Loch Lomond And Trossachs National Park Planning Authority

Tyneshandon is a mid-19th century multi-use building which is a central building in the village of Strone. It is typical of the type of building found alongside Clyde piers and contributes to the group of buildings on the Strone shore. Tyneshandon, overlooking Strone Pier, is a 5-bay 2-storey building with a projecting gable front to the W and a cast iron columned porch.

Tyneshandon was probably built at around the same time as the pier at Strone (1847) and is likely to have been a tenement with services such as a ticket office for steamer passengers on the ground floor. The building has changed little since it was built, with 5 window bays on the first floor, those to the gable front hoodmoulded. On the ground floor , there were at least two businesses, one of which had the barleytwist-columned porch added later in the 19th century. On this front there are are a further two entrances. To the rear there are two doors, one opening to the central stair. The windows may have been lying-pane to both the top and the bottom originally, but the lower panes have since been replaced with plate glass on the front elevation. The eaves are overhanging to all sides, with the exception of part of the rear elevation.

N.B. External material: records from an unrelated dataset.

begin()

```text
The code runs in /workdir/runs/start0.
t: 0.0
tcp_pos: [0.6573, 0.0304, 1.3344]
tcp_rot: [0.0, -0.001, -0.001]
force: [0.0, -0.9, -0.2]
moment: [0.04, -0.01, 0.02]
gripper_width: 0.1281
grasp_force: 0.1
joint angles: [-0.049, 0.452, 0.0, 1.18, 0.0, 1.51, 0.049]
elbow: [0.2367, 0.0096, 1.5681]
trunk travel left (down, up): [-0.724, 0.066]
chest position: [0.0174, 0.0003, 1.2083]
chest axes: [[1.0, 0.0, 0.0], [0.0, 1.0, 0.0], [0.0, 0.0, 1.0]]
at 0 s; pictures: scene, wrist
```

The buildings to the rear of Tyneshandon and two lean-to porches on the rear elevation were in the process of demolition at the time of the site visit (August 2004).

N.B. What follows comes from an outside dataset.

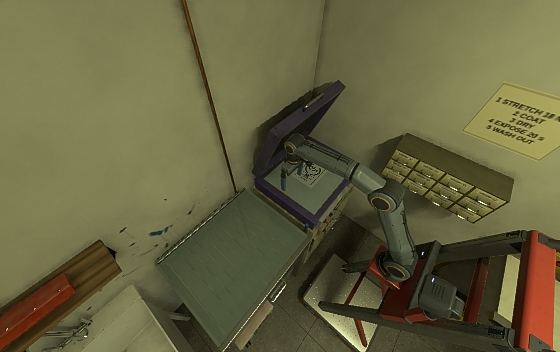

Materials: painted squared sandstone to front elevation, painted rubble with sandstone dressings to rear. Slate roof with stone stacks. Cast iron rooflights. Cast iron porch with corrugated asbestos roof. Timber sash and case windows, lying-pane and plate glass.

Statement of Interest

The resort of Strone developed in the mid-19th century as a continuation of the development of the Shore of the Holy Loch which started at Kilmun in the late 1920s, when marine engineer David Napier feued a stretch of land. The pier at Strone was initially built in 1847 and communicated daily with Glasgow and Greenock.